While interest rate changes directly affect variable mortgages, for fixed-mortgage rates, the key is actually what’s happening in the bond market.
That’s because lenders tie fixed rate mortgage rates to bond rates – so the connection to interest rate movements is a bit more complicated.
A bond and a mortgage are both loans made to the borrower.
In the case of a bond, the bond investor is making a loan to the company.
In the case of a mortgage, the bank is making a loan to the mortgage borrower.
The company that issues a bond and the person who takes out a mortgage both need money that they don’t have to buy or do something.
They get that money from a lender under certain terms, that being the bank or bond investors.
In both cases, the goal of the lender is to make money on that loan, through interest rate payments.

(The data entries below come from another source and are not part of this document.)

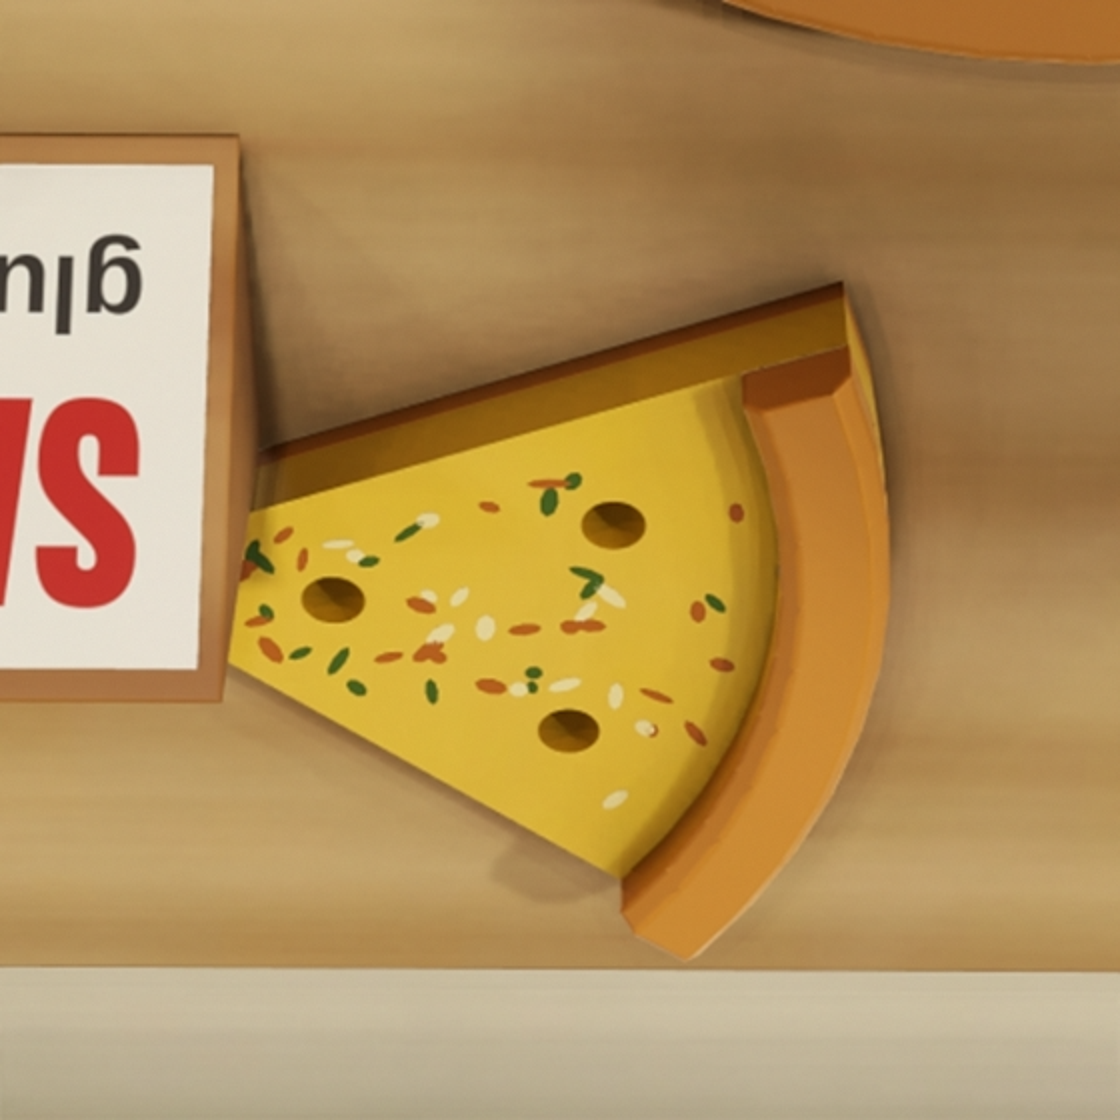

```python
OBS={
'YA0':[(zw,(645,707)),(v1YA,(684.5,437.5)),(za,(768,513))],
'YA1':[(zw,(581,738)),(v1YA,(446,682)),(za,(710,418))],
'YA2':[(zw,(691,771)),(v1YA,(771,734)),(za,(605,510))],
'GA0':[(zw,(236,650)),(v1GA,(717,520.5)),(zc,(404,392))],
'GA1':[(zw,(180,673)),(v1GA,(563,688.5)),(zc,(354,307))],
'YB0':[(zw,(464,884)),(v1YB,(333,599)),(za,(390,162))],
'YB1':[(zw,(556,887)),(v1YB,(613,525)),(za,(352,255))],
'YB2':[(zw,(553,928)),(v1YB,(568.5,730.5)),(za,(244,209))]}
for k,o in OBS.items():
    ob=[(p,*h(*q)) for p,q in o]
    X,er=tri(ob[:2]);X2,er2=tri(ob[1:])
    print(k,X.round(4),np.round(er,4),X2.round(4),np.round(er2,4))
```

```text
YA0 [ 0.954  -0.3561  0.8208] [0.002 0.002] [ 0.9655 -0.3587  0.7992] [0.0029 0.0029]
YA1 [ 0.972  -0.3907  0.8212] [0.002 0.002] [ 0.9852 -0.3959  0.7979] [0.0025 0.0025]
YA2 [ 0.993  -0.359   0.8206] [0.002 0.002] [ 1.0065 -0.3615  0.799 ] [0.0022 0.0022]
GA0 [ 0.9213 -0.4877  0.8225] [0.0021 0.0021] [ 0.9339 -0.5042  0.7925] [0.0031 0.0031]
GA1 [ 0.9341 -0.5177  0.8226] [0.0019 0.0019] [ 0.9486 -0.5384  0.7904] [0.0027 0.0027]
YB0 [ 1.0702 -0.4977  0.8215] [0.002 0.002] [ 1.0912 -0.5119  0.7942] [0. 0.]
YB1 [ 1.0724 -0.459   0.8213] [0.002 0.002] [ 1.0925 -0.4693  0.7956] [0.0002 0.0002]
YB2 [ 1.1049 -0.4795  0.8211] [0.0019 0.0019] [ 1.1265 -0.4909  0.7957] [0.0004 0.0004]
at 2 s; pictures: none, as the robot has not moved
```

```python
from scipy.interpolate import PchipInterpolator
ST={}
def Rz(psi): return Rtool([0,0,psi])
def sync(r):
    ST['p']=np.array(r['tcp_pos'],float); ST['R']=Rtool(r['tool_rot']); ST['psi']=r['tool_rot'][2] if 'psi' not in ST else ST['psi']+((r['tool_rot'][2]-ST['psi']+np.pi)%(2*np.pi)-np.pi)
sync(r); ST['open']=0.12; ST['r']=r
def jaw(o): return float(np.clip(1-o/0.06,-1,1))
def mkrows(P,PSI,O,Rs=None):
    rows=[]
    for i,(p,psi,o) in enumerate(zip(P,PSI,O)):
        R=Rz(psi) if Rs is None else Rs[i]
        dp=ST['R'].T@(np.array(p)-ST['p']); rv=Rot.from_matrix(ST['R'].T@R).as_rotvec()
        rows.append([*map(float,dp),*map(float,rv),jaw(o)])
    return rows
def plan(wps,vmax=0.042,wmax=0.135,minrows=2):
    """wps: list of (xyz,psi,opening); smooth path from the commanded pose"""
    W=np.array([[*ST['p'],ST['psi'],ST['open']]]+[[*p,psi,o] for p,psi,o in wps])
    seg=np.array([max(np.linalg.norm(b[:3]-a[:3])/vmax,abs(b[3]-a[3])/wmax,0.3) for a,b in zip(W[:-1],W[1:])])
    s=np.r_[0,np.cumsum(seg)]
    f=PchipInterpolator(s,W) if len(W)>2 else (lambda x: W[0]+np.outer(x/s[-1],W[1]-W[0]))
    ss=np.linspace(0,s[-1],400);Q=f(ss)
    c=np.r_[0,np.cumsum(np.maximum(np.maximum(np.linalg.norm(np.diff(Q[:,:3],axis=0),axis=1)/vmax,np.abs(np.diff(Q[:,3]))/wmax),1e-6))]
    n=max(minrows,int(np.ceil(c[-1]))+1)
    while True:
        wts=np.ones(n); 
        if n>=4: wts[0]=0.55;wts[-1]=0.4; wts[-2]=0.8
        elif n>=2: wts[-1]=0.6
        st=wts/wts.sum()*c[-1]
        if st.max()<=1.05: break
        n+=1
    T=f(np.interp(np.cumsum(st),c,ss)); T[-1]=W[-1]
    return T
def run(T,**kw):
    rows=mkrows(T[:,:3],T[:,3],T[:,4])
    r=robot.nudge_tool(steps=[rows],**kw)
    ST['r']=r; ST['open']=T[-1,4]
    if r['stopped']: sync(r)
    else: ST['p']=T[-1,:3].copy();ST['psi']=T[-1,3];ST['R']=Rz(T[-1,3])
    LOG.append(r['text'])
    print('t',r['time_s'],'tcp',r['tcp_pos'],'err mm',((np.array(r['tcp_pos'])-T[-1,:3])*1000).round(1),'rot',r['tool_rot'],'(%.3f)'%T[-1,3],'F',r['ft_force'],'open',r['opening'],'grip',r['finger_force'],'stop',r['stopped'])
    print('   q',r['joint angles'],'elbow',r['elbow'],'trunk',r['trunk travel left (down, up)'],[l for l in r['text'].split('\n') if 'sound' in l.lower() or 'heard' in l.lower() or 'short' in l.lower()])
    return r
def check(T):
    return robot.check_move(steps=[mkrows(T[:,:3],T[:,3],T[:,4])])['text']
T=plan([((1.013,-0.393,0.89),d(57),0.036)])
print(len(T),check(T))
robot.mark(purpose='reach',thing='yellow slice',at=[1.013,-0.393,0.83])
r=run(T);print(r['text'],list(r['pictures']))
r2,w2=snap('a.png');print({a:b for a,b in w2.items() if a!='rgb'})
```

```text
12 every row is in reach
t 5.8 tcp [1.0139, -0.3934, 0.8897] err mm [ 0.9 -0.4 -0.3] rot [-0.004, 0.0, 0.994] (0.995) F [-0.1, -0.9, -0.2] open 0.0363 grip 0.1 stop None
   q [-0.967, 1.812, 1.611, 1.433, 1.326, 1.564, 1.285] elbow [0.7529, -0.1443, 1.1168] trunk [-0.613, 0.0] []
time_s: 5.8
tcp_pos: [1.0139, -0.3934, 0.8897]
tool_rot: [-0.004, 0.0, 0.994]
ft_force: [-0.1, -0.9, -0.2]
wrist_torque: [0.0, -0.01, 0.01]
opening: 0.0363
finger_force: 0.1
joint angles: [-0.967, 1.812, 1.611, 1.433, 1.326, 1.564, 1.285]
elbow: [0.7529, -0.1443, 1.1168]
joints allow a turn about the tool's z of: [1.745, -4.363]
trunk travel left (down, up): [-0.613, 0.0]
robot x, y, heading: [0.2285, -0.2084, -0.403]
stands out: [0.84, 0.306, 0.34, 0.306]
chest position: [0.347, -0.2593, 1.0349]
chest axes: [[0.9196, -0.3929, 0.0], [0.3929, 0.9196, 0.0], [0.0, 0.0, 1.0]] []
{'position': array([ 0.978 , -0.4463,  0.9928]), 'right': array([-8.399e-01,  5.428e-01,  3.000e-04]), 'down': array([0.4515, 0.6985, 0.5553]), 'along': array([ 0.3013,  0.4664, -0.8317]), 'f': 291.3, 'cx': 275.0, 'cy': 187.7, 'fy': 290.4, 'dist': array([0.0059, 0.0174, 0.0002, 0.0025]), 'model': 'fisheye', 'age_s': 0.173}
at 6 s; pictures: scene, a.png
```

The interest rate on a bond is its yield, and on the type of mortgage we’re talking about, it’s the mortgage rate.
Bond yields are plotted on what’s known as the yield curve, which plots interest rates and maturities for bonds of equal credit quality. A normal yield curve should slope up, because bond yields should go up as time passes.
Bond yields represent the cost of borrowing in the broader financial market.

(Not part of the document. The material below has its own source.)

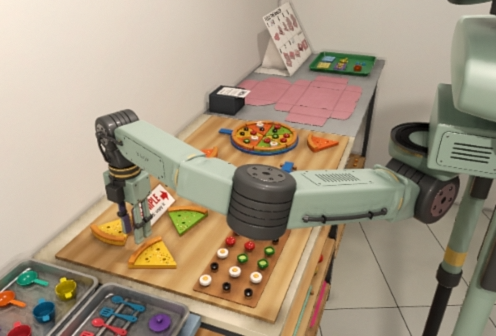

Lenders, such as banks, rely on the bond market to gauge the cost of long-term borrowing. When bond yields rise, it becomes more expensive for these institutions to borrow money themselves or to secure funding.
To maintain their profit margins and cover higher borrowing costs, lenders pass this increased cost onto consumers by raising fixed mortgage rates.
Bond prices have an inverse relationship to interest rates, so when rates go down, bond prices go up – and vice versa.
But bond yields and interest rates move in tandem.
And because banks and other lenders use bond yields to determine fixed-mortgage rates, low bond yields mean low interest rates on fixed mortgages.
When bond yields climb, fixed-mortgage rates tend to follow.
That’s why it’s not current interest rates that can tell you what will happen with fixed mortgage rates, but rather an understanding of what’s coming down the line for the bond market and the bond yields plotted on the yield curve.